Prior to yesterday, was Saturday, September 4, 2010 and we left Annie here at the house while we drove down to San Carlos to celebrate my sister Mindy’s 50th birthday party, taking place at her house. I'm not sure how far we had traveled en route to the party before I took a major hit of paralysis that lasted hours, not minutes and made for a terribly embarrassing entrance into what was a very jovial and joy filled home, full of family and close friends. I know that I have failed in the past in trying to describe how it feels to be carried by one or two people and not be able to see them or speak to them but hear them as if you were looking them in the face while they spoke to you. It's a curious experience in one way and it's maddening in many others. One thing you do become very, very adept and skilled at is the ability to perceive stress, sadness, anxiousness, happiness and other emotions using only your senses of hearing and touch. Over the last four years I've really come to believe that the blind often see far more than those who are limited to their sight. Add to this that my right arm/elbow was extremely weak and very painful and it made for very slow and deliberate movements, but only when needed. Anyway, I digress. Judging by the smile on my sister's face, I believe that the party was a resounding success and I know from my perspective that I really enjoyed my time and being able to speak with, and hang with some of those are most dear to me. By 9:30 PM that night, we were back on the road on our way home to our puppy dog who felt left behind and neglected and to our house that looked left behind and neglected... sink full of dishes, full trash cans, overflowing laundry; you get the picture.

Prior to Saturday, was a pretty full day on Friday of which only the midmorning hours were productive on my end. Sometime, very shortly after lunch, I had been eating a small bag of carrots while sitting at the counter in the dining room/kitchen and I realized that I was beginning to fade, so my goal was to go around the counter into the kitchen and grabbed a plastic cup, fill it with water and put Effor-K tab indent and get to my black chair in the living room. I believe I made it to the end of the counter when I realized I had a very brief option of leaning against and then sliding down a wall versus walking a couple more steps and then falling in an unknown direction, so I took the sliding option and wound up on the floor way between the kitchen and the living room. I was able to get my cell phone out and speed dial CC before gravity bullied me all the way to the ground. I have no idea how long I laid on the floor until CC came home, still with a car load of kids who needed to be dropped off at their respective homes. For the first time in a very long time, I had considered calling 911 but being that I was home alone and that Annie was not crated, I didn't know how that would work out especially being that she becomes very anxious and defensive when I am experiencing an attack or hurt. I guess I have to make some phone calls to the local fire department to find out what they would suggest regarding something like this, should it happen in the future...

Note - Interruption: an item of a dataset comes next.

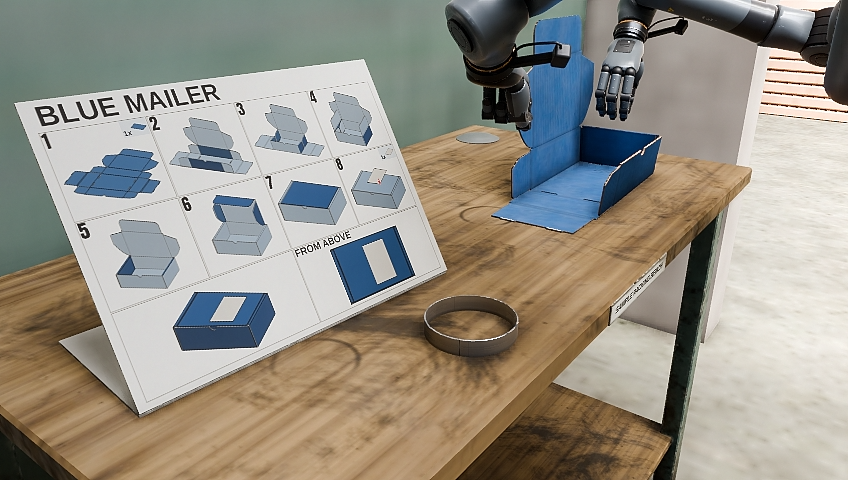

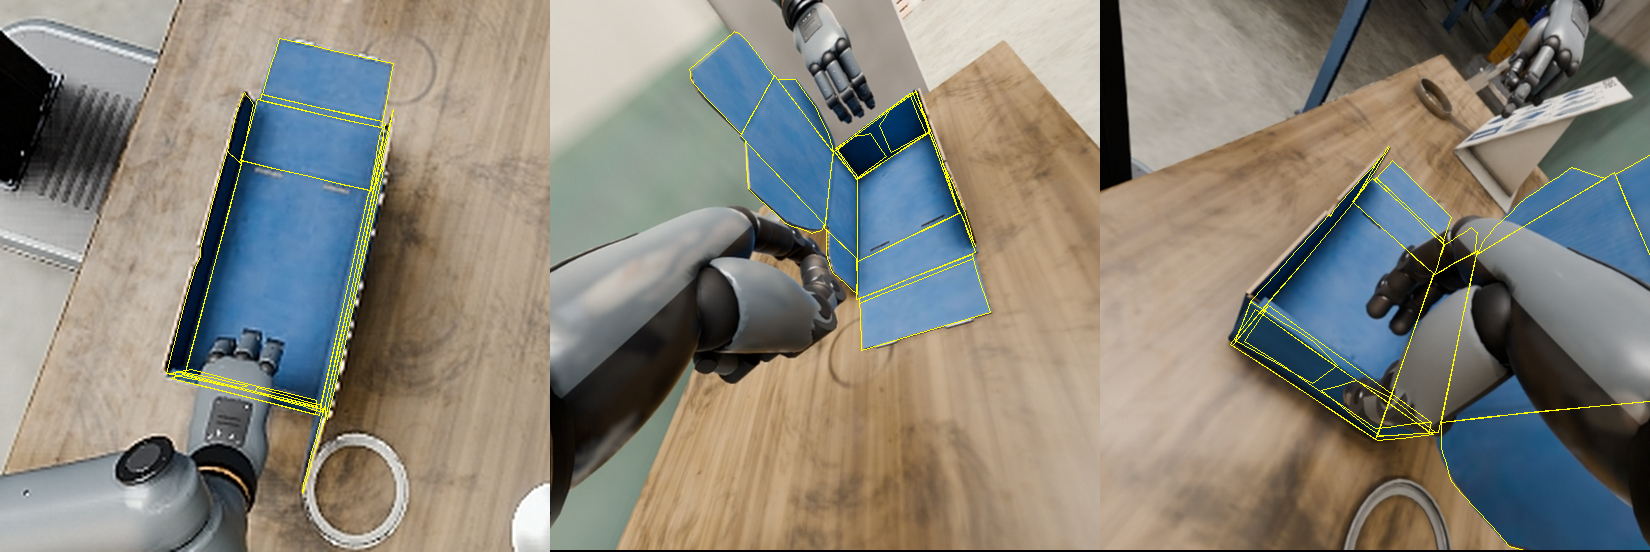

Once CC and the kids got home, they crated Annie and brought over an next door neighbor who helped CC lift me off the ground and get me into my black chair. I remained nearly fully paralyzed for the better part of the day, which sucked. Unfortunately, either during the slide/fall or my battle with gravity once I was on the ground, my right elbow and arm became very painful and weak and I was unable to bear weight on my right side until today.

My recollection of Thursday, September 2, 2010 was getting up in the morning and taking my chair and getting Annie out for a walk before going with CC to our PT appointment that morning. Being that CC and I go together on Thursdays to physical therapy, CC is now usually the first one called in so that she is able to be taken care of before I am called into a room, just in case things go south with me so she doesn't miss out on her appointment. Indeed, this was a good decision on this particular Thursday because I only made it partway through the muscle massage and stretching when I could feel an attack beginning and me fading. We made it home without incident but it seems that the walk from the Van into the house was the very last walking that I would do for the rest of the day, in that I went into full paralysis while in my black chair and later that afternoon had to be helped up stairs by both CC and Missy who helped me get into bed for the night.

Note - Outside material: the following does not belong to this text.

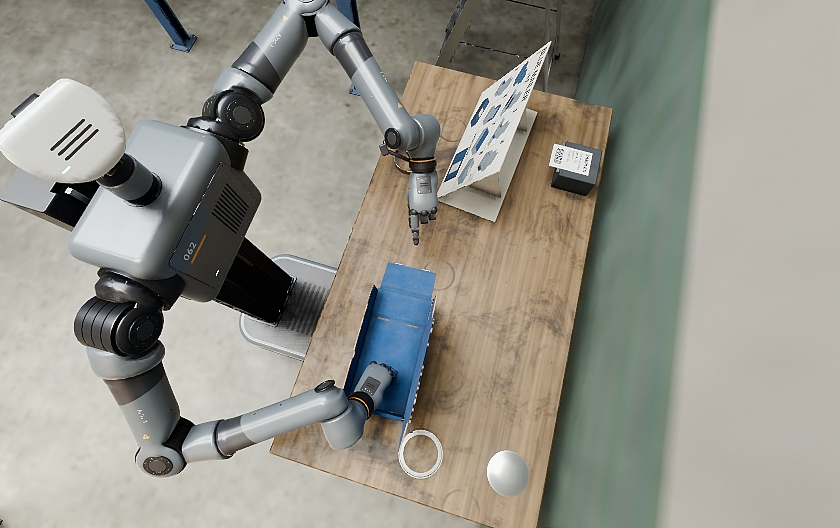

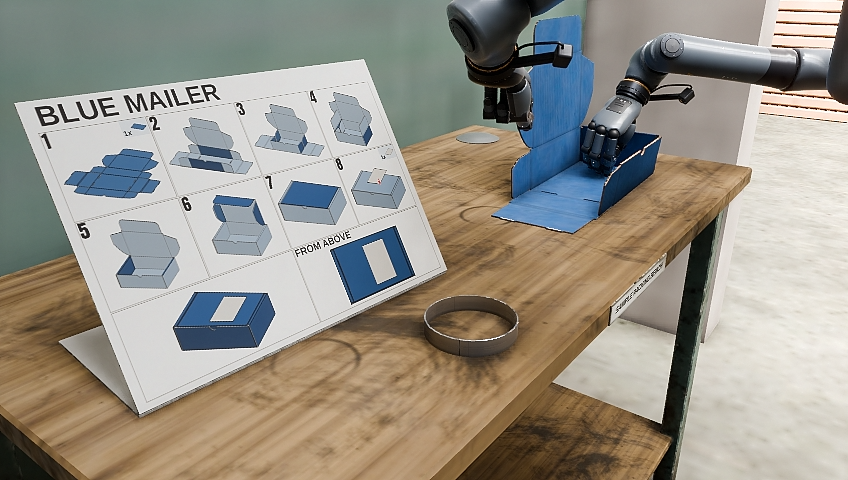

I'm not sure why my number came up for so many attacks in so many straight days, but we do think that a contributing factor to Thursday's attack which began at the PT office was partly due to my not having consumed enough potassium before arriving for my appointment as well as having expended energy in taking Annie out for a walk prior to the appointment. As for Friday's hit, my only clue, accurate or not, was that I ate a snack bag of sliced carrot sticks. Carrots have not been a trigger in the past but that means nothing to the future. Saturday's attack while riding down to the Bay Area was also preceded by me eating sliced carrots... so for now, no more carrots.

So, that's the best that I can remember for now. Unquestionably, there is certainly much more to share but before I begin to try and do that, I need to collect my thoughts and recollections so that what I share makes sense.

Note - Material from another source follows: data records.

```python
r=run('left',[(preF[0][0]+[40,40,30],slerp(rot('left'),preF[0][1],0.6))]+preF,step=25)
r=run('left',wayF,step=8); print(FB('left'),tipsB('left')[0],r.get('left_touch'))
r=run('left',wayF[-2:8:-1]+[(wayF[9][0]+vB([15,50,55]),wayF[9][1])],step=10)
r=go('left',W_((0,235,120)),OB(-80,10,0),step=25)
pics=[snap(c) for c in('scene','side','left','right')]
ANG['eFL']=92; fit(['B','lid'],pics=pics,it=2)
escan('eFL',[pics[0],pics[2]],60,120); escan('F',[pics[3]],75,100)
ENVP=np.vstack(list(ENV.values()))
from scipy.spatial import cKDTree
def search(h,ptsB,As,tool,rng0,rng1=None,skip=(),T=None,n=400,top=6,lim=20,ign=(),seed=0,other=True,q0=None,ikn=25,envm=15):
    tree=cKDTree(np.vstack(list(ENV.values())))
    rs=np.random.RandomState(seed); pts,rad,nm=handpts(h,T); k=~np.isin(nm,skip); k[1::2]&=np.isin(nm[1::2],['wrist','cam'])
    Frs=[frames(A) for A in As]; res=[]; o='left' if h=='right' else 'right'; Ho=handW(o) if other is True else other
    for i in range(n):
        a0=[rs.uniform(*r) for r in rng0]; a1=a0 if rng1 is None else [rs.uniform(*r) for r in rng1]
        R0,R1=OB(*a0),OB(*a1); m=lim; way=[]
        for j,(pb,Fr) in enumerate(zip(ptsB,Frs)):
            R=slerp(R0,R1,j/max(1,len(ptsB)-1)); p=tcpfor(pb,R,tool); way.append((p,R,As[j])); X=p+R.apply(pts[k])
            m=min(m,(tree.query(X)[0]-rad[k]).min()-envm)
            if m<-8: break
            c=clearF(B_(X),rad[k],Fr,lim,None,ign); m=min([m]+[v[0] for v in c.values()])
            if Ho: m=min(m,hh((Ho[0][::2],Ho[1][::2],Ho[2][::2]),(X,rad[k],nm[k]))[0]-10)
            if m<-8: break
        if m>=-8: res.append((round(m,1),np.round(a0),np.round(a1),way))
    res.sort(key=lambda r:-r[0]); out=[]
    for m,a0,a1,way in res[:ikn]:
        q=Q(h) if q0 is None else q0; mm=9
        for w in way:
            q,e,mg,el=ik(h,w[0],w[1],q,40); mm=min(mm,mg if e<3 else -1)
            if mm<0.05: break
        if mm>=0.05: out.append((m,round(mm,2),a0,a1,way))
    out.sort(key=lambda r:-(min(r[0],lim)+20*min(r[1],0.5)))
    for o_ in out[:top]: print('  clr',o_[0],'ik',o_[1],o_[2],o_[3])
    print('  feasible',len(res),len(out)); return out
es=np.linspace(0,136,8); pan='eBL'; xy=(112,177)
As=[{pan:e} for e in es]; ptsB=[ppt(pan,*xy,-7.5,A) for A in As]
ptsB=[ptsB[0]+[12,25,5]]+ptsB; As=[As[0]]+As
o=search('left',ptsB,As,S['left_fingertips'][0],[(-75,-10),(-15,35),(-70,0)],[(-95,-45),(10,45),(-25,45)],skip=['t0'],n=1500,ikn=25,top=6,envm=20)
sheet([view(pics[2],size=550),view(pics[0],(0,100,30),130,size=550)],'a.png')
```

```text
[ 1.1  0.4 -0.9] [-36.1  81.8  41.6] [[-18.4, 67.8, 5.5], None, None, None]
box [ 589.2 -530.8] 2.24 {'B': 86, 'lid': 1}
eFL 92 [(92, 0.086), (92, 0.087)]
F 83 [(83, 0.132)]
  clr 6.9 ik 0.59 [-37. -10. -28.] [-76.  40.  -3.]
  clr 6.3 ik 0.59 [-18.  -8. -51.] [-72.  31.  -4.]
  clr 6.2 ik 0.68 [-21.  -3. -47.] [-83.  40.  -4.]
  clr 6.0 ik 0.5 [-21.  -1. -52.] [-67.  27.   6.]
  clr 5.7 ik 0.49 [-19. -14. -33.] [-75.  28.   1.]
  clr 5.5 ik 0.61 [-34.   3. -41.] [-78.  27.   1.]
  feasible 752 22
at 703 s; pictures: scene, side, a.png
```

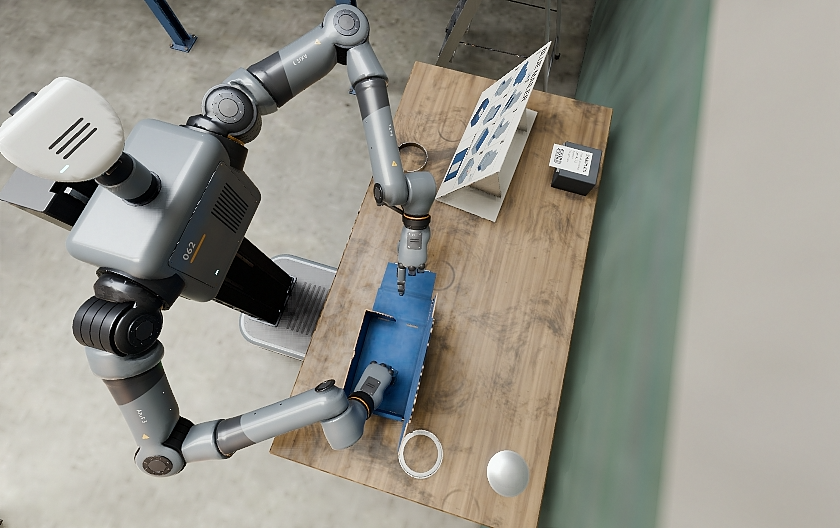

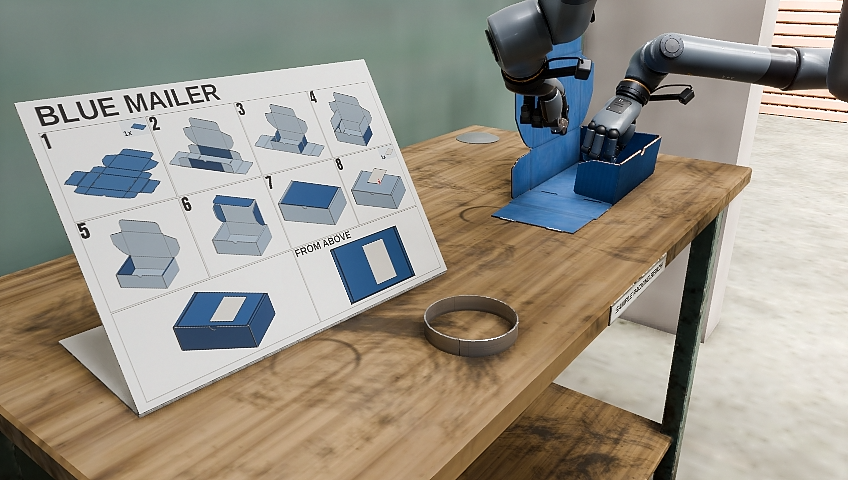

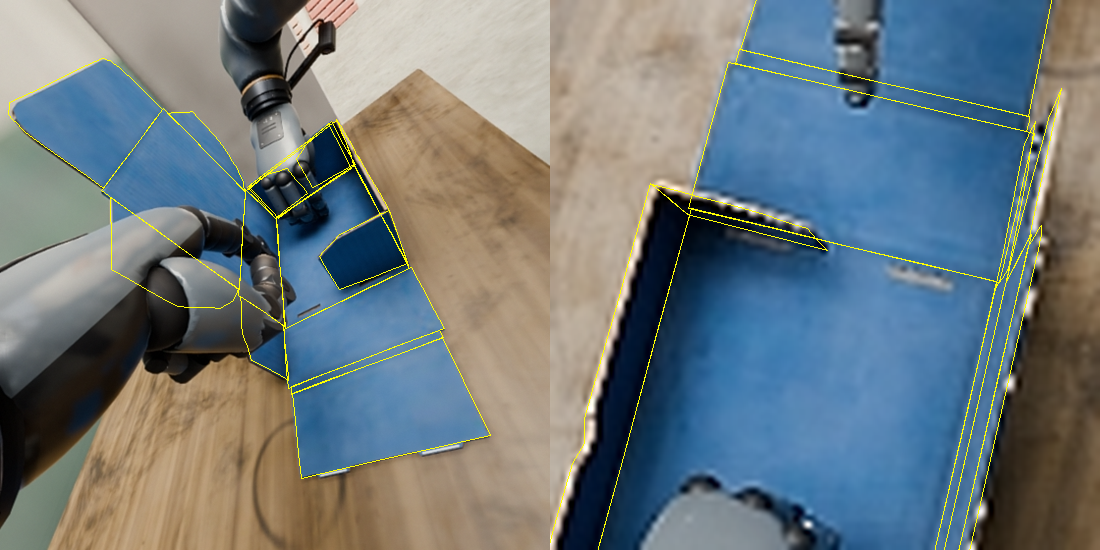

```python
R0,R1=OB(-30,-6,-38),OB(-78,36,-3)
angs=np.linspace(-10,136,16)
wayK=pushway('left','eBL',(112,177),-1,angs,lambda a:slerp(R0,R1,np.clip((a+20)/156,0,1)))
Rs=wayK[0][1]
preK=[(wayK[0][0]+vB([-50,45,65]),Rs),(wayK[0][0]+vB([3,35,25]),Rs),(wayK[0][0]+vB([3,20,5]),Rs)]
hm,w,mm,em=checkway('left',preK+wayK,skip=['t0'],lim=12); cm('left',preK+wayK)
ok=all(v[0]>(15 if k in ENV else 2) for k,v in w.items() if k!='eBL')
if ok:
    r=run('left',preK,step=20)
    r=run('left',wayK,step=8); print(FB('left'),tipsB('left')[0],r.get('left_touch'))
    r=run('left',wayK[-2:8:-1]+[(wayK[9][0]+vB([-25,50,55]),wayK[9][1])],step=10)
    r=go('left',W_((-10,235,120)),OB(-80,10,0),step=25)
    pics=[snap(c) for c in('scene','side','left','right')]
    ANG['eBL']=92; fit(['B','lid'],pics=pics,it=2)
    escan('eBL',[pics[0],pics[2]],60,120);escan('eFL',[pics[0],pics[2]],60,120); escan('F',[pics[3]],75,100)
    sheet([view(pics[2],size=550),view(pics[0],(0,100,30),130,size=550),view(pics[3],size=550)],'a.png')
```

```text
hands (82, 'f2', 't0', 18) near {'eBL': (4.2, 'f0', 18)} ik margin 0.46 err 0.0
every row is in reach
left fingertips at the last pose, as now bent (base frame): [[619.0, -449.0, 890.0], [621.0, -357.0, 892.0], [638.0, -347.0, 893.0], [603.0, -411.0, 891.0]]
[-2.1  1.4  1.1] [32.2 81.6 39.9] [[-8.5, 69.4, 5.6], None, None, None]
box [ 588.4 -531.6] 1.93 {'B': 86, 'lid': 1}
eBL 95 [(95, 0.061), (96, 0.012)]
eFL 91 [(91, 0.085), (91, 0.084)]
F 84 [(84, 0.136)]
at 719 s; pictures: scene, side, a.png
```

God willing, there is much music on the horizon... it is my hope and prayer to be able to be a part of it.

 

That’ll be it for now... peace.

Today

     
I'm so very tired to write very much, but today was a GREAT day that we spent at Marine World/Six Flags.  I'll hope to write more tomorrow, but the highlite of today HAD to be taking the chance and riding the Medusa Rollercoaster with Joshua, us sitting in the VERY front seats!  No attack followed!!!!  



It's the first time that Joshy and I rode an adult-type rollercoaster togther, ever!!!!!  Pic to eventually follow.
Thanks PPA for making available some of the tools necessary to have some life OUTSIDE my home!
...Bedtime...zzzzzzzzzzzzzzzzzzzzzzzzzzzzzzzzzzzzzzzzzzzzzzzzzzzzzzzzzzzzzzz
  
  
  

bad hit 2nite.

bad hit 2nite.

What’s It All About?

  

  

Once again I'm way overdue; I believe this is finally now become the rule to the exception.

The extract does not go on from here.